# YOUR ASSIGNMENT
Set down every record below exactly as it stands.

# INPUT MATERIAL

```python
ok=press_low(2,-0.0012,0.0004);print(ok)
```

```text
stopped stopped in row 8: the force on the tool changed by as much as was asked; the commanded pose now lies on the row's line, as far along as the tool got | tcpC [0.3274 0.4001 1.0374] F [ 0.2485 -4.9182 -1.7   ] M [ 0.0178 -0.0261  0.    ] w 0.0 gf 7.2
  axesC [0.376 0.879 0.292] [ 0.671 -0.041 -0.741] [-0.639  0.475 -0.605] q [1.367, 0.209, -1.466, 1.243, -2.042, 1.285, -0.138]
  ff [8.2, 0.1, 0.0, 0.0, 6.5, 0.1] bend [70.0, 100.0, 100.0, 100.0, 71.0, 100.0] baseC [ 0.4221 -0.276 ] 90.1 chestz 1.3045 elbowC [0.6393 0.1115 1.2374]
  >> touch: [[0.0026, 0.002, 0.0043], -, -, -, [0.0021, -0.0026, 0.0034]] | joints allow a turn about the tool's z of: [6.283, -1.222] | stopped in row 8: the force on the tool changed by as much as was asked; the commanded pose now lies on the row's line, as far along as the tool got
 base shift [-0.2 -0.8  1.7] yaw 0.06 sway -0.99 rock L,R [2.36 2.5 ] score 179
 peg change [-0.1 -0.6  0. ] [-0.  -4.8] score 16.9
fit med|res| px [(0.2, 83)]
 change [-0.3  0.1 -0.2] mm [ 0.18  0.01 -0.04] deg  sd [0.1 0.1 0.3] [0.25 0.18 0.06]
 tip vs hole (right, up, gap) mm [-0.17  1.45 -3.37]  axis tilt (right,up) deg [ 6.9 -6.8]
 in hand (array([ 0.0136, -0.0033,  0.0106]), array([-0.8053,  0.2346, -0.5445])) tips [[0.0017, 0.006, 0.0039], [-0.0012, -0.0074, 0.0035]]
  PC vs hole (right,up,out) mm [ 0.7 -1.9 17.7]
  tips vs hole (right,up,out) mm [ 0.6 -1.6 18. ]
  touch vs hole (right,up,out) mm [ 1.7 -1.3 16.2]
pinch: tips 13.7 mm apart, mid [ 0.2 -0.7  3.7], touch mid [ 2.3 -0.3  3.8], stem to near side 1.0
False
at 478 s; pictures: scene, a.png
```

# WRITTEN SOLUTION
```python
ok=press_low(2,-0.0012,0.0004);print(ok)
```

```text
stopped stopped in row 8: the force on the tool changed by as much as was asked; the commanded pose now lies on the row's line, as far along as the tool got | tcpC [0.3274 0.4001 1.0374] F [ 0.2485 -4.9182 -1.7   ] M [ 0.0178 -0.0261  0.    ] w 0.0 gf 7.2
  axesC [0.376 0.879 0.292] [ 0.671 -0.041 -0.741] [-0.639  0.475 -0.605] q [1.367, 0.209, -1.466, 1.243, -2.042, 1.285, -0.138]
  ff [8.2, 0.1, 0.0, 0.0, 6.5, 0.1] bend [70.0, 100.0, 100.0, 100.0, 71.0, 100.0] baseC [ 0.4221 -0.276 ] 90.1 chestz 1.3045 elbowC [0.6393 0.1115 1.2374]
  >> touch: [[0.0026, 0.002, 0.0043], -, -, -, [0.0021, -0.0026, 0.0034]] | joints allow a turn about the tool's z of: [6.283, -1.222] | stopped in row 8: the force on the tool changed by as much as was asked; the commanded pose now lies on the row's line, as far along as the tool got
 base shift [-0.2 -0.8  1.7] yaw 0.06 sway -0.99 rock L,R [2.36 2.5 ] score 179
 peg change [-0.1 -0.6  0. ] [-0.  -4.8] score 16.9
fit med|res| px [(0.2, 83)]
 change [-0.3  0.1 -0.2] mm [ 0.18  0.01 -0.04] deg  sd [0.1 0.1 0.3] [0.25 0.18 0.06]
 tip vs hole (right, up, gap) mm [-0.17  1.45 -3.37]  axis tilt (right,up) deg [ 6.9 -6.8]
 in hand (array([ 0.0136, -0.0033,  0.0106]), array([-0.8053,  0.2346, -0.5445])) tips [[0.0017, 0.006, 0.0039], [-0.0012, -0.0074, 0.0035]]
  PC vs hole (right,up,out) mm [ 0.7 -1.9 17.7]
  tips vs hole (right,up,out) mm [ 0.6 -1.6 18. ]
  touch vs hole (right,up,out) mm [ 1.7 -1.3 16.2]
pinch: tips 13.7 mm apart, mid [ 0.2 -0.7  3.7], touch mid [ 2.3 -0.3  3.8], stem to near side 1.0
False
at 478 s; pictures: scene, a.png
```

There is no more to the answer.